As is well known, evidence characterized loosely as consciousness of guilt evidence can easily jeopardize the fairness of a trial unless very carefully handled. See R. v. White, No. 1 1998 CanLII 789 (SCC), 1998, 2 SCR 72, 125 CCC (3d) 385 at paragraph 22.
This cross-examination fits well into that category. An attempt to lead as evidence in-chief without direct evidence that Walters asked Suri to lie for him, would not have been permitted. Worse, to allow this evidence in re-examination would be a not insignificant legal error.
Furthermore, particularly given that this was elicited at the last proceeding, this evidence was clearly anticipated by the Crown and the attempt to illicit it should have been in-chief. So not only was it of high prejudice with no probative value, it was an example of the Crown impermissibly splitting their case.
I would also caution generally that the cross- examination of Suri under section 9.2 ought to be conducted with restraint. I reserve the right to permit Mr. Abbey to conduct further cross-examination if the remaining re-examination strays beyond proper bounds. So that's the ruling.
MR. ABBEY: Thank you, Your Honour.
MR. MCGUIRE: Yes, thank you, Your Honour. At the top of page 99, that question is still in and those answers and questions are still in.
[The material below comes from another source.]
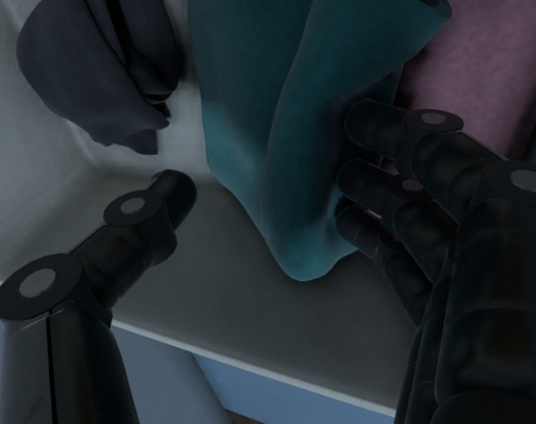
THE COURT: Yeah, I don't see the need to point out that Mr. Abbey is Mr. Walters' lawyer. I'm not sure where that's going. I think it's pretty obvious. So - but yes, the first question there about the, about the help him a little bit, that's, that's fair enough.
MR. MCGUIRE: Right. And I don't know if it matters, I guess by way of explanation, the, the basis for that cross, Your Honour, I understand Your Honour's point and I accept it and, and, and you're likely right. In fact, you know, you're deemed to be right but it was....
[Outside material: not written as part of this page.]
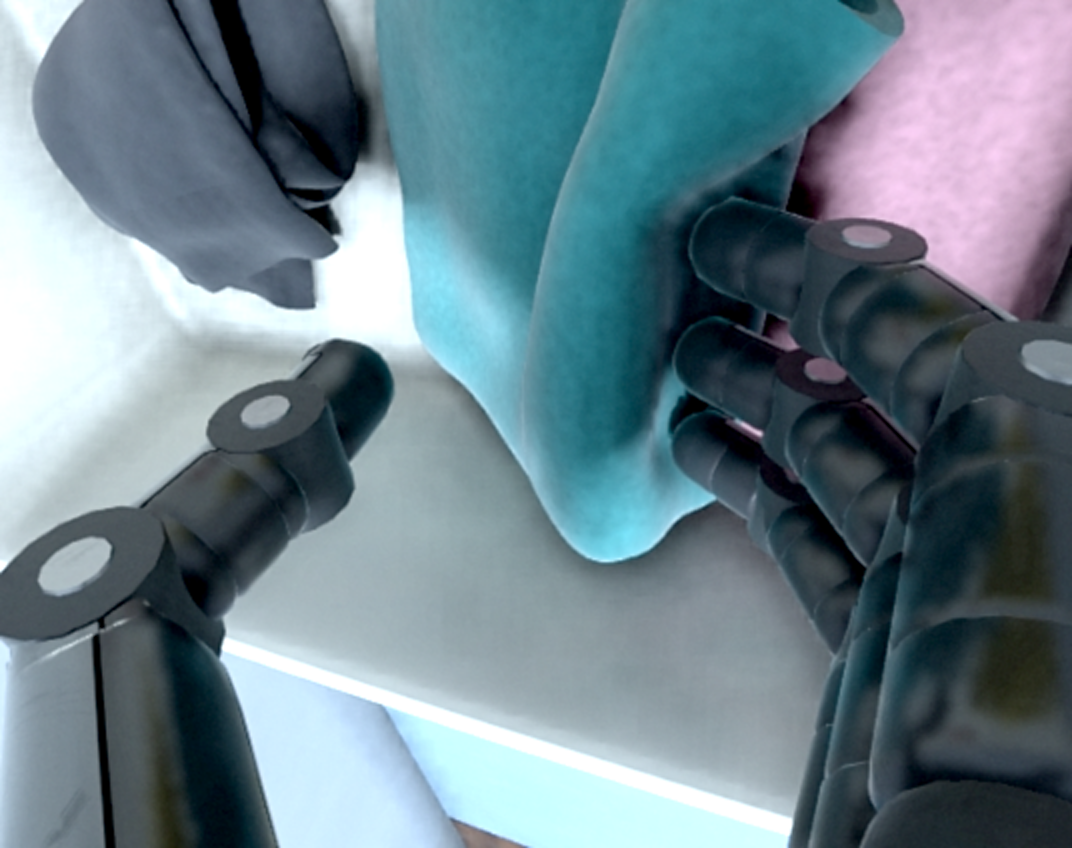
THE COURT: Likely right and deemed to be right, that’s - thank, thank you very much for that.
MR. MCGUIRE: You're welcome.
THE COURT: Thanks.
MR. MCGUIRE: The - it was based on the Court of Appeal for Ontario's decision in Dayes, D-A-Y-E-S, where I think it was Justice LaForme saying - it might've been Justice LaForme saying within a scope of 9.2 it's permissible to cross-examination a witness about the witness' motivation to make an inconsistent statement. So that's what that was aimed at. Not at Mr. Walters after the fact conduct or consciousness of guilt, but Mr. Suri's desire to assist his friend because they were friends. That was the point of it. Although I understand Your Honour's point and I guess in the probative prejudice balance, Your Honour has assessed that and found them to be too prejudicial. I just wanted you to know I wasn't flouting the rules of, of, of post-offence conduct. That was the theory behind that cross.
THE COURT: Right.
MR. MCGUIRE: You're allowed to explore the motive why someone may have changed their evidence.
THE COURT: Right. Okay, well, I won't comment any further on it. My, my ruling certainly stands and....
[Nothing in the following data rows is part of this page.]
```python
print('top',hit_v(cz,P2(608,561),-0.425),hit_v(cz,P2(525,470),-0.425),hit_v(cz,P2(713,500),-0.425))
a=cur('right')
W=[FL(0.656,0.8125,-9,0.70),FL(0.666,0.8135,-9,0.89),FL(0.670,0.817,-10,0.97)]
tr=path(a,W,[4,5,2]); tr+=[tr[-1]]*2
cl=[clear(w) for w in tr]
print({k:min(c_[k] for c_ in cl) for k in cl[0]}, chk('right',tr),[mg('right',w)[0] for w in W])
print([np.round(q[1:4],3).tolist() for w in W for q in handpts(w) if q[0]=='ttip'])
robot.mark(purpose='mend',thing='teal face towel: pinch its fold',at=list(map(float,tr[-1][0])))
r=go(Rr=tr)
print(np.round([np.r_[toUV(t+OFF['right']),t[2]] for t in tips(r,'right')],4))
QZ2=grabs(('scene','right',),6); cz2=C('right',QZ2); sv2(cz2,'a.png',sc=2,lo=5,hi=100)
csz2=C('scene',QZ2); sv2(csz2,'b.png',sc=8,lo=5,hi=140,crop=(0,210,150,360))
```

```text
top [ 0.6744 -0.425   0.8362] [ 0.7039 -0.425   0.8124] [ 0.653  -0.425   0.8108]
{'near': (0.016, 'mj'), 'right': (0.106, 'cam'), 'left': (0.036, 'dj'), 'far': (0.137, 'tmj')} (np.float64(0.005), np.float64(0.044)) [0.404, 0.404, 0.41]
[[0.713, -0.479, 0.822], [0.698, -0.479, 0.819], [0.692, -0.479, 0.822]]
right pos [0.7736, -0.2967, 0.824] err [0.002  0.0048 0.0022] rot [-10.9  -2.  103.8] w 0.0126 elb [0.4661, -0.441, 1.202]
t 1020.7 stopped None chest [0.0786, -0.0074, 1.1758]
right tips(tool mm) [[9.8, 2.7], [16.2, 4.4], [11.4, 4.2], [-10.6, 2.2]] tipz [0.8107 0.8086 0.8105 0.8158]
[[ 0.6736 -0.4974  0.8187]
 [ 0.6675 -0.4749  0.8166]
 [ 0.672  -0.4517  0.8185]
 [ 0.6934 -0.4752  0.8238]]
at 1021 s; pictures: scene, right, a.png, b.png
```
MR. MCGUIRE: Yeah, but I'm not trying to re- litigate, I'm just, I guess, showing I'm - I had somewhat clean hands in embarking on that cross at the last trial.
THE COURT: Somewhat clean, yeah. MR. MCGUIRE: Somewhat clean.
THE COURT: Okay. Can we have Mr. Suri then, please?
...END OF EXCERPT
Certification
FORM 2
Certificate of Transcript
Evidence Act, Subsection 5(2)
I, Brenda Ferland, certify that this document is a true and accurate transcription of the recording of R. v. Beals et al in the Superior Court of Justice held at 7755 Hurontario Street, Brampton, Ontario taken from Recording(s)
No. 3199_212_20220408_093650 30_HARRISDAVI which has been certified in Form 1 by J. Gayle.
(Date) (Signature of authorized person)
This certification does not apply to ( i.e. Rulings, Reasons for Judgment, Reasons for Sentence, Charge), which was/were judicially edited.